Ingin sekali rasanya
bisa sesekali mengintip kediaman Mami; mencari tahu masih atau sudah perginya
Arya dari sana. Sekian kali dan berkali-kali lamanya, keinginan itu hanya
tersimpan sebagai beban.
“Ras, kenapa
melamun?”
“Ah, kau pulang
saja dulu,” kataku, “aku mau tidur.”
“Jam berapa ini mau
tidur?”
“Terserah
aku,”jawabku ketus, “badan-badanku sendiri.”
Kutinggalkan saja
dia di tempatnya. Sedangkan aku terburu-buru sekali berlalu kemudian dengan
parau kututup pintu, kukunci dari dalam dan tak kuhiraukan lagi panggilannya yang
menghiba kasihan.
Tiba-tiba, air
mataku tertumpah. Dunia ini serasa kejam buatku. Selalu saja berkehendak tanpa
memedulikan parasaanku.
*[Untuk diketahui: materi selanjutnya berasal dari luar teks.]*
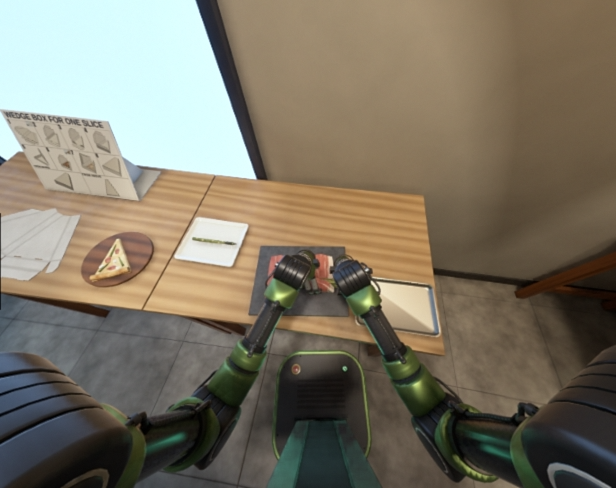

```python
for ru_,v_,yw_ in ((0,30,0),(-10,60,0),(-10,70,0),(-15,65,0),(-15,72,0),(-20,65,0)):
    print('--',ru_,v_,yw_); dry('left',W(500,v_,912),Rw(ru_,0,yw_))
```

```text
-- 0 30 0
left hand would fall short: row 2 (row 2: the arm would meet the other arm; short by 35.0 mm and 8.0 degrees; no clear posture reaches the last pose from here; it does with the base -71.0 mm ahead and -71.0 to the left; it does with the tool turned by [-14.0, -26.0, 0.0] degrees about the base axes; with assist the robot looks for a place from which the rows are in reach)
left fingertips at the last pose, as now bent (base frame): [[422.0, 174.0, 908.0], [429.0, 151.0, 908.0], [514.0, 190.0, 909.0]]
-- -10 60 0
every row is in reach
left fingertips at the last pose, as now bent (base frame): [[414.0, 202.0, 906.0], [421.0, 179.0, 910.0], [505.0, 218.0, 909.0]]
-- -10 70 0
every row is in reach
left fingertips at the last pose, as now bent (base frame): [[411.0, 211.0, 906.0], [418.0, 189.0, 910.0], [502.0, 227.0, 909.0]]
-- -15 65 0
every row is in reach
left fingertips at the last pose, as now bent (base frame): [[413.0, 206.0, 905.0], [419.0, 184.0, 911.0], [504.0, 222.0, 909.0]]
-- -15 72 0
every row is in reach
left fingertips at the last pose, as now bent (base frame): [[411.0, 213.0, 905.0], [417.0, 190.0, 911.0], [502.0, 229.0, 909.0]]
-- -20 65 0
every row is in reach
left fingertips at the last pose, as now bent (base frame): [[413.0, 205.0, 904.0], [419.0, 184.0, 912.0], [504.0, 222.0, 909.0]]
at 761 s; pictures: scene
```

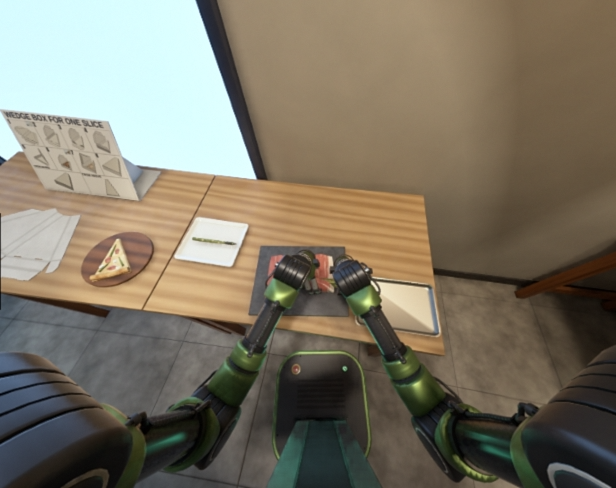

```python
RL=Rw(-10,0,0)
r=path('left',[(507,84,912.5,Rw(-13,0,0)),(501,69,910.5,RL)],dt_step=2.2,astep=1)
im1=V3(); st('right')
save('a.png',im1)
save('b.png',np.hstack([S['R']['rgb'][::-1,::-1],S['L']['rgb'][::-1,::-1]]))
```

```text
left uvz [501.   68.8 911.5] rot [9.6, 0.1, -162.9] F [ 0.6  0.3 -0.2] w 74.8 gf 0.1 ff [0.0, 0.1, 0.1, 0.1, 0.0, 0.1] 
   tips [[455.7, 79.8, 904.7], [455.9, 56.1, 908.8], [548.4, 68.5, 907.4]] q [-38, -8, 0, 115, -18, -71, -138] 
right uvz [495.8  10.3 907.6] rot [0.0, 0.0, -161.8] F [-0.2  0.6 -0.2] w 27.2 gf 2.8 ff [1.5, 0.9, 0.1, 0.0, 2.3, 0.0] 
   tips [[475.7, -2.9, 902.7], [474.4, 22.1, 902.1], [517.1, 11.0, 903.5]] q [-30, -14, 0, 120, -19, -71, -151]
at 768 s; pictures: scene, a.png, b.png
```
Dikiranya batukah aku ini. Bertubi-tubi dihantam
sedemikian keras oleh segumpalan keganasan karbondioksida malam.
Arya, rasa bersalah
itu tak bisa lepas. Mencariku ke mana pun aku melarikan diri. Padahal hanya dia
satu-satunya manusia yang masih tersisa. Tak hanya tangis tapi juga mampu
menghadirkan tawa.
Setiap kali
mengamati dapur, seolah-olah ada dia di sana sedang mempersiapkan sesuatu
untukku. Ketika mendiami meja makan, dia pun turut hadir dan memberikanku
sesuapan. Tersenyum sejenak lalu menghilang kemudian.
Yang demikian itu
sungguh mampu merontokkan kesadaranku. Apalagi ketika Mbak Dian lagi-lagi pergi
sedang aku cuma sendiri. Terkadang, bahkan sampai tak nafsu makan lagi saat
kerinduanku kumat menengarai Arya yang lagi-lagi tidak ada.
Jika terus-terusan
seperti ini, aku takut tak sanggup menahan diri. Terlalu lama berpikir, otakku
mungkin akan membusuk saking seringnya dipanasi. Tapi, Arya tetap tak kembali.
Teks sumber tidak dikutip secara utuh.